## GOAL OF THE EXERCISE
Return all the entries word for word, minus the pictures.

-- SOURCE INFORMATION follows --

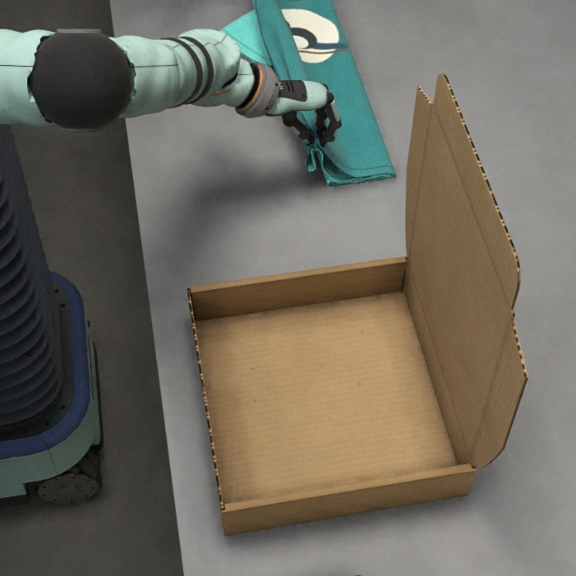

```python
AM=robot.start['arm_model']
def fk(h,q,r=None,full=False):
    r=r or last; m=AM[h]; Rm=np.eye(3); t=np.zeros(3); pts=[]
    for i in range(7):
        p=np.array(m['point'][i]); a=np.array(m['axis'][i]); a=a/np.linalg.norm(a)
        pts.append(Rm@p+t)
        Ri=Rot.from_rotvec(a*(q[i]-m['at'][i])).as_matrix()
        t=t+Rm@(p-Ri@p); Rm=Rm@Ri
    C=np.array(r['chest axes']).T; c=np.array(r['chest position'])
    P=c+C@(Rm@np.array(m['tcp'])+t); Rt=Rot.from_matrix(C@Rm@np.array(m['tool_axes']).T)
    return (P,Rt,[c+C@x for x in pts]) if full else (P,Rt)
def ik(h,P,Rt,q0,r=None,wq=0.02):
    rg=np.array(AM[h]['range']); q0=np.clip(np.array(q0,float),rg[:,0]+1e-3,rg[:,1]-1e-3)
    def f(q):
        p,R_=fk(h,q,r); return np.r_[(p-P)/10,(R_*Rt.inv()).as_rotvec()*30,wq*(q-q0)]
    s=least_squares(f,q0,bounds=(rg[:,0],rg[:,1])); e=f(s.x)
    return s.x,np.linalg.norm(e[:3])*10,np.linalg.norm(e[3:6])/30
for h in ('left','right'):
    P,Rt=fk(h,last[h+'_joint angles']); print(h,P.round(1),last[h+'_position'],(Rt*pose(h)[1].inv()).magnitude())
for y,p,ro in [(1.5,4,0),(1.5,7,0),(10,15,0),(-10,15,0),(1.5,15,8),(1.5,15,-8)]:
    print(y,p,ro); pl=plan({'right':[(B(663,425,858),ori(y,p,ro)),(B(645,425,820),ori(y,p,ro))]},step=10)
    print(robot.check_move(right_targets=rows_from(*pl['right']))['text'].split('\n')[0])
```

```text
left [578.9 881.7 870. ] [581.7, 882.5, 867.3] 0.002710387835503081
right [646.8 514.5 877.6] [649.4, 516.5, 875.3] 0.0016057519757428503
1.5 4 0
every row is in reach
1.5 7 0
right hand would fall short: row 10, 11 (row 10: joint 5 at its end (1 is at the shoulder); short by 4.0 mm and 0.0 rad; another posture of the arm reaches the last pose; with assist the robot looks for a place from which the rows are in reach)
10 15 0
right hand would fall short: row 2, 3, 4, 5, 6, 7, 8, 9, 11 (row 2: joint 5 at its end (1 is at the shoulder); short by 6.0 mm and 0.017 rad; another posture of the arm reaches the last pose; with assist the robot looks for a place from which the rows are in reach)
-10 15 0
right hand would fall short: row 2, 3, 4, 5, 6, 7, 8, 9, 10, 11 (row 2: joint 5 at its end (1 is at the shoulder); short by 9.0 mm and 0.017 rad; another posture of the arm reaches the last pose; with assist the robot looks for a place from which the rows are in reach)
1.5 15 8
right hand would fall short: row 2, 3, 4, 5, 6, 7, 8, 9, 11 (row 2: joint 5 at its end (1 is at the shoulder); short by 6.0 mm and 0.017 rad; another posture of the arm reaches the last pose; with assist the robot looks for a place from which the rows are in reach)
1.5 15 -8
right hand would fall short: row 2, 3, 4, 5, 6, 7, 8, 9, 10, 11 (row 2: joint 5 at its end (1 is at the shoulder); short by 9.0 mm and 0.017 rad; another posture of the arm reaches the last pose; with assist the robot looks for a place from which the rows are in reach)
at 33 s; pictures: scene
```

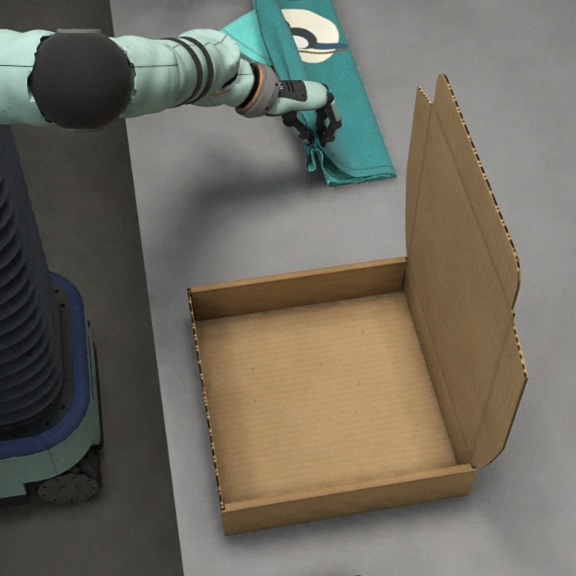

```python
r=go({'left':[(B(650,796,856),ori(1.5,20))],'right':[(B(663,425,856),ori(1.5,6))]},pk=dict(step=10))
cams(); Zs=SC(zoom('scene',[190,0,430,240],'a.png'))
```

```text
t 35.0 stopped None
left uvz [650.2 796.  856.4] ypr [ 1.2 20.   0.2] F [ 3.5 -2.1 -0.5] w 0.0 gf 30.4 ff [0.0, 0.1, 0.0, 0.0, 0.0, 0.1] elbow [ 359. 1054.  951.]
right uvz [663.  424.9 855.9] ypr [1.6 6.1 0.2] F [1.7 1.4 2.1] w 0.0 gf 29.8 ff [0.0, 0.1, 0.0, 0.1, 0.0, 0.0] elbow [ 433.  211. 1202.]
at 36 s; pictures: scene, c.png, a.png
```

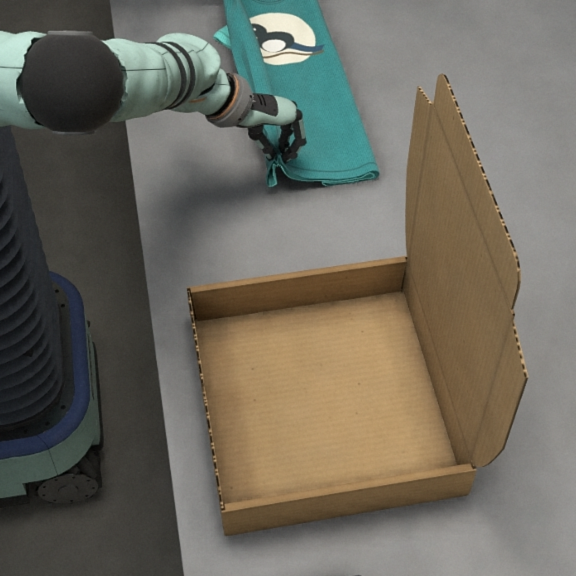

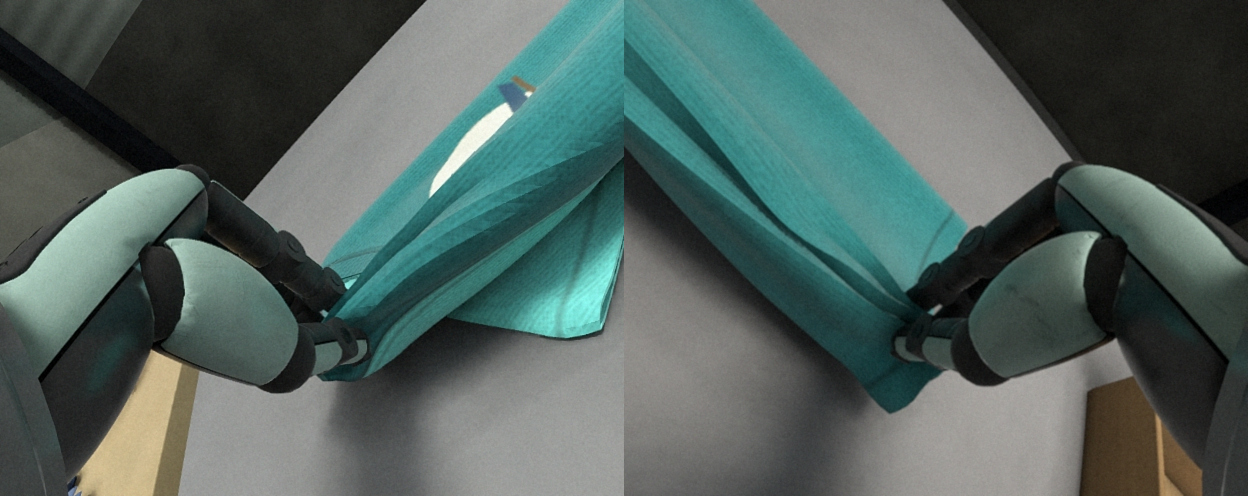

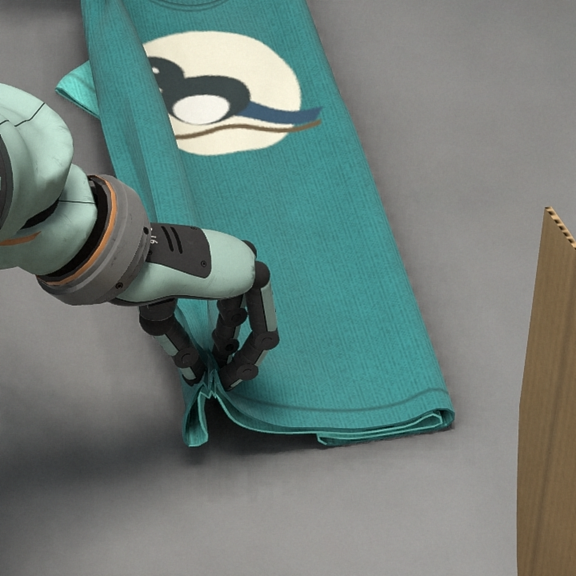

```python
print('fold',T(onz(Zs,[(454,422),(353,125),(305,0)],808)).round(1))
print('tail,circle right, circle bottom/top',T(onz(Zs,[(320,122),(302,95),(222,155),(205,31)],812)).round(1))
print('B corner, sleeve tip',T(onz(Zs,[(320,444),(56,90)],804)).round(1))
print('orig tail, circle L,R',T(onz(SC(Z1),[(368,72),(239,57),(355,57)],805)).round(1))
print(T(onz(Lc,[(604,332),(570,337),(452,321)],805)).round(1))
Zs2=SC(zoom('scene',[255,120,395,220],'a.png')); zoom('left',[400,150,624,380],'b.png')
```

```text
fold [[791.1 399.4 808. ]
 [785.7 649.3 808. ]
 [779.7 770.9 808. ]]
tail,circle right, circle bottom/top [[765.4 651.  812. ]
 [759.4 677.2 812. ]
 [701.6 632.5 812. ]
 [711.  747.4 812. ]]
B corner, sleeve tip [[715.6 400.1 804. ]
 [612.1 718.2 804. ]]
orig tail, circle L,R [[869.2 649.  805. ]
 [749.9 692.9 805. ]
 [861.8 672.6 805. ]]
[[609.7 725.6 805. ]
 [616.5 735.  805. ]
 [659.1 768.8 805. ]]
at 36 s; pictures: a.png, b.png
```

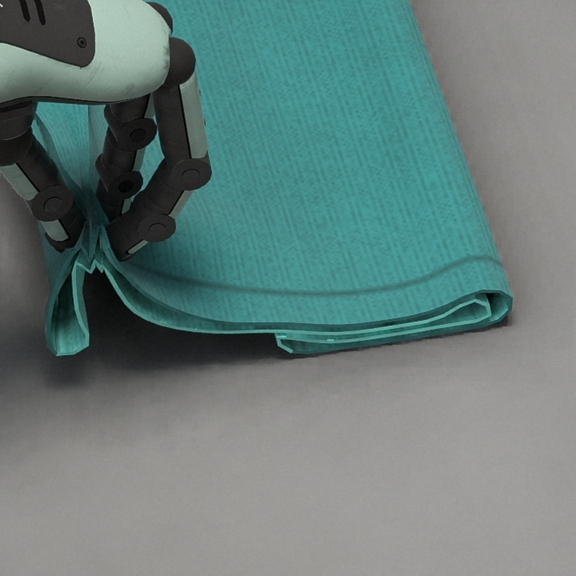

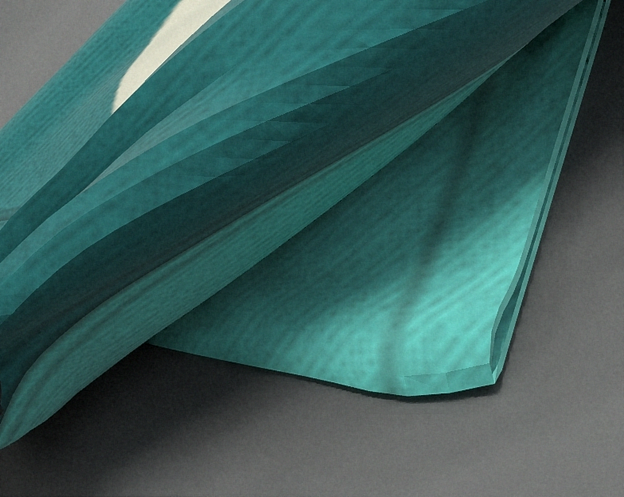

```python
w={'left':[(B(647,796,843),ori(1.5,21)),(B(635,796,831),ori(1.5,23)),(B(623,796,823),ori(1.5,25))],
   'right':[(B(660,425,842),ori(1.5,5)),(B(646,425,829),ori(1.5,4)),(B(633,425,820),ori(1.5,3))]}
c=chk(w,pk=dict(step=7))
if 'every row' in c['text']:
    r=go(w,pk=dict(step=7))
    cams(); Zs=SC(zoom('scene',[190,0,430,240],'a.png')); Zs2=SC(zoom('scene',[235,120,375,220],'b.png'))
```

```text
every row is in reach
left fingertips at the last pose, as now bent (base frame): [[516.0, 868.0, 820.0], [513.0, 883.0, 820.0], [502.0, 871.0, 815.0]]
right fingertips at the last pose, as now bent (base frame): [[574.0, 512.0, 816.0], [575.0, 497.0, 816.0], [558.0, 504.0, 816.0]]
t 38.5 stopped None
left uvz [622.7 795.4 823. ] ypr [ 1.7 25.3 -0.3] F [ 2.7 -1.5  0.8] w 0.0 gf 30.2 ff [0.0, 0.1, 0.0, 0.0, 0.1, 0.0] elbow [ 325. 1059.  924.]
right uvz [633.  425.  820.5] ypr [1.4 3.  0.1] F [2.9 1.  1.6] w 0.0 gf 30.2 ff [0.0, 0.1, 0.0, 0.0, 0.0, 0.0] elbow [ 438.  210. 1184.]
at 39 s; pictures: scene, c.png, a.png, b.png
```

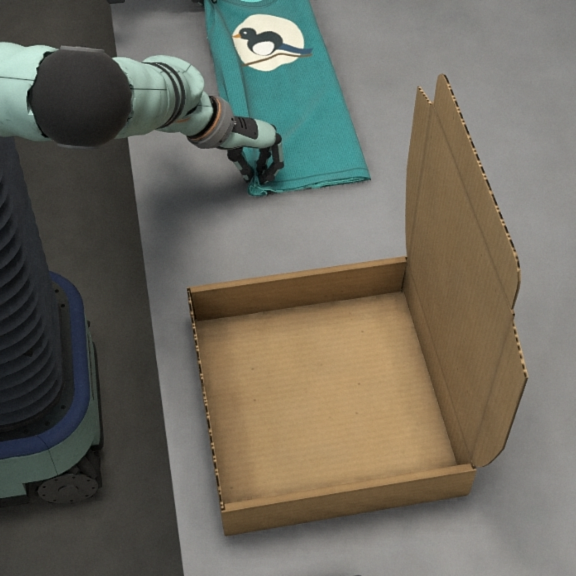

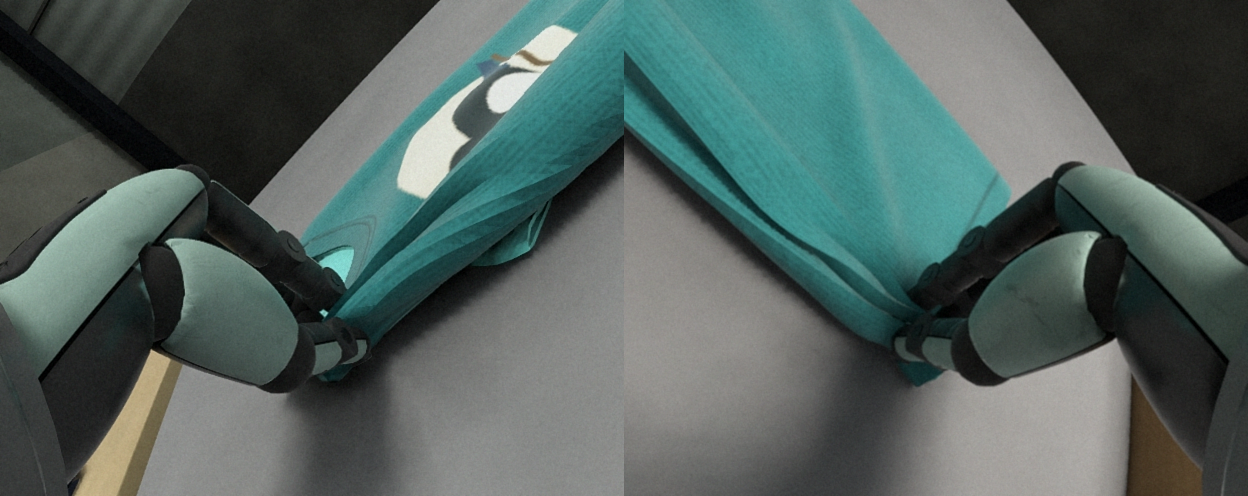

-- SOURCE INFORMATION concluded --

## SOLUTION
```python
AM=robot.start['arm_model']
def fk(h,q,r=None,full=False):
    r=r or last; m=AM[h]; Rm=np.eye(3); t=np.zeros(3); pts=[]
    for i in range(7):
        p=np.array(m['point'][i]); a=np.array(m['axis'][i]); a=a/np.linalg.norm(a)
        pts.append(Rm@p+t)
        Ri=Rot.from_rotvec(a*(q[i]-m['at'][i])).as_matrix()
        t=t+Rm@(p-Ri@p); Rm=Rm@Ri
    C=np.array(r['chest axes']).T; c=np.array(r['chest position'])
    P=c+C@(Rm@np.array(m['tcp'])+t); Rt=Rot.from_matrix(C@Rm@np.array(m['tool_axes']).T)
    return (P,Rt,[c+C@x for x in pts]) if full else (P,Rt)
def ik(h,P,Rt,q0,r=None,wq=0.02):
    rg=np.array(AM[h]['range']); q0=np.clip(np.array(q0,float),rg[:,0]+1e-3,rg[:,1]-1e-3)
    def f(q):
        p,R_=fk(h,q,r); return np.r_[(p-P)/10,(R_*Rt.inv()).as_rotvec()*30,wq*(q-q0)]
    s=least_squares(f,q0,bounds=(rg[:,0],rg[:,1])); e=f(s.x)
    return s.x,np.linalg.norm(e[:3])*10,np.linalg.norm(e[3:6])/30
for h in ('left','right'):
    P,Rt=fk(h,last[h+'_joint angles']); print(h,P.round(1),last[h+'_position'],(Rt*pose(h)[1].inv()).magnitude())
for y,p,ro in [(1.5,4,0),(1.5,7,0),(10,15,0),(-10,15,0),(1.5,15,8),(1.5,15,-8)]:
    print(y,p,ro); pl=plan({'right':[(B(663,425,858),ori(y,p,ro)),(B(645,425,820),ori(y,p,ro))]},step=10)
    print(robot.check_move(right_targets=rows_from(*pl['right']))['text'].split('\n')[0])
```

```text
left [578.9 881.7 870. ] [581.7, 882.5, 867.3] 0.002710387835503081
right [646.8 514.5 877.6] [649.4, 516.5, 875.3] 0.0016057519757428503
1.5 4 0
every row is in reach
1.5 7 0
right hand would fall short: row 10, 11 (row 10: joint 5 at its end (1 is at the shoulder); short by 4.0 mm and 0.0 rad; another posture of the arm reaches the last pose; with assist the robot looks for a place from which the rows are in reach)
10 15 0
right hand would fall short: row 2, 3, 4, 5, 6, 7, 8, 9, 11 (row 2: joint 5 at its end (1 is at the shoulder); short by 6.0 mm and 0.017 rad; another posture of the arm reaches the last pose; with assist the robot looks for a place from which the rows are in reach)
-10 15 0
right hand would fall short: row 2, 3, 4, 5, 6, 7, 8, 9, 10, 11 (row 2: joint 5 at its end (1 is at the shoulder); short by 9.0 mm and 0.017 rad; another posture of the arm reaches the last pose; with assist the robot looks for a place from which the rows are in reach)
1.5 15 8
right hand would fall short: row 2, 3, 4, 5, 6, 7, 8, 9, 11 (row 2: joint 5 at its end (1 is at the shoulder); short by 6.0 mm and 0.017 rad; another posture of the arm reaches the last pose; with assist the robot looks for a place from which the rows are in reach)
1.5 15 -8
right hand would fall short: row 2, 3, 4, 5, 6, 7, 8, 9, 10, 11 (row 2: joint 5 at its end (1 is at the shoulder); short by 9.0 mm and 0.017 rad; another posture of the arm reaches the last pose; with assist the robot looks for a place from which the rows are in reach)
at 33 s; pictures: scene
```


```python
r=go({'left':[(B(650,796,856),ori(1.5,20))],'right':[(B(663,425,856),ori(1.5,6))]},pk=dict(step=10))
cams(); Zs=SC(zoom('scene',[190,0,430,240],'a.png'))
```

```text
t 35.0 stopped None
left uvz [650.2 796.  856.4] ypr [ 1.2 20.   0.2] F [ 3.5 -2.1 -0.5] w 0.0 gf 30.4 ff [0.0, 0.1, 0.0, 0.0, 0.0, 0.1] elbow [ 359. 1054.  951.]
right uvz [663.  424.9 855.9] ypr [1.6 6.1 0.2] F [1.7 1.4 2.1] w 0.0 gf 29.8 ff [0.0, 0.1, 0.0, 0.1, 0.0, 0.0] elbow [ 433.  211. 1202.]
at 36 s; pictures: scene, c.png, a.png
```




```python
print('fold',T(onz(Zs,[(454,422),(353,125),(305,0)],808)).round(1))
print('tail,circle right, circle bottom/top',T(onz(Zs,[(320,122),(302,95),(222,155),(205,31)],812)).round(1))
print('B corner, sleeve tip',T(onz(Zs,[(320,444),(56,90)],804)).round(1))
print('orig tail, circle L,R',T(onz(SC(Z1),[(368,72),(239,57),(355,57)],805)).round(1))
print(T(onz(Lc,[(604,332),(570,337),(452,321)],805)).round(1))
Zs2=SC(zoom('scene',[255,120,395,220],'a.png')); zoom('left',[400,150,624,380],'b.png')
```

```text
fold [[791.1 399.4 808. ]
 [785.7 649.3 808. ]
 [779.7 770.9 808. ]]
tail,circle right, circle bottom/top [[765.4 651.  812. ]
 [759.4 677.2 812. ]
 [701.6 632.5 812. ]
 [711.  747.4 812. ]]
B corner, sleeve tip [[715.6 400.1 804. ]
 [612.1 718.2 804. ]]
orig tail, circle L,R [[869.2 649.  805. ]
 [749.9 692.9 805. ]
 [861.8 672.6 805. ]]
[[609.7 725.6 805. ]
 [616.5 735.  805. ]
 [659.1 768.8 805. ]]
at 36 s; pictures: a.png, b.png
```



```python
w={'left':[(B(647,796,843),ori(1.5,21)),(B(635,796,831),ori(1.5,23)),(B(623,796,823),ori(1.5,25))],
   'right':[(B(660,425,842),ori(1.5,5)),(B(646,425,829),ori(1.5,4)),(B(633,425,820),ori(1.5,3))]}
c=chk(w,pk=dict(step=7))
if 'every row' in c['text']:
    r=go(w,pk=dict(step=7))
    cams(); Zs=SC(zoom('scene',[190,0,430,240],'a.png')); Zs2=SC(zoom('scene',[235,120,375,220],'b.png'))
```

```text
every row is in reach
left fingertips at the last pose, as now bent (base frame): [[516.0, 868.0, 820.0], [513.0, 883.0, 820.0], [502.0, 871.0, 815.0]]
right fingertips at the last pose, as now bent (base frame): [[574.0, 512.0, 816.0], [575.0, 497.0, 816.0], [558.0, 504.0, 816.0]]
t 38.5 stopped None
left uvz [622.7 795.4 823. ] ypr [ 1.7 25.3 -0.3] F [ 2.7 -1.5  0.8] w 0.0 gf 30.2 ff [0.0, 0.1, 0.0, 0.0, 0.1, 0.0] elbow [ 325. 1059.  924.]
right uvz [633.  425.  820.5] ypr [1.4 3.  0.1] F [2.9 1.  1.6] w 0.0 gf 30.2 ff [0.0, 0.1, 0.0, 0.0, 0.0, 0.0] elbow [ 438.  210. 1184.]
at 39 s; pictures: scene, c.png, a.png, b.png
```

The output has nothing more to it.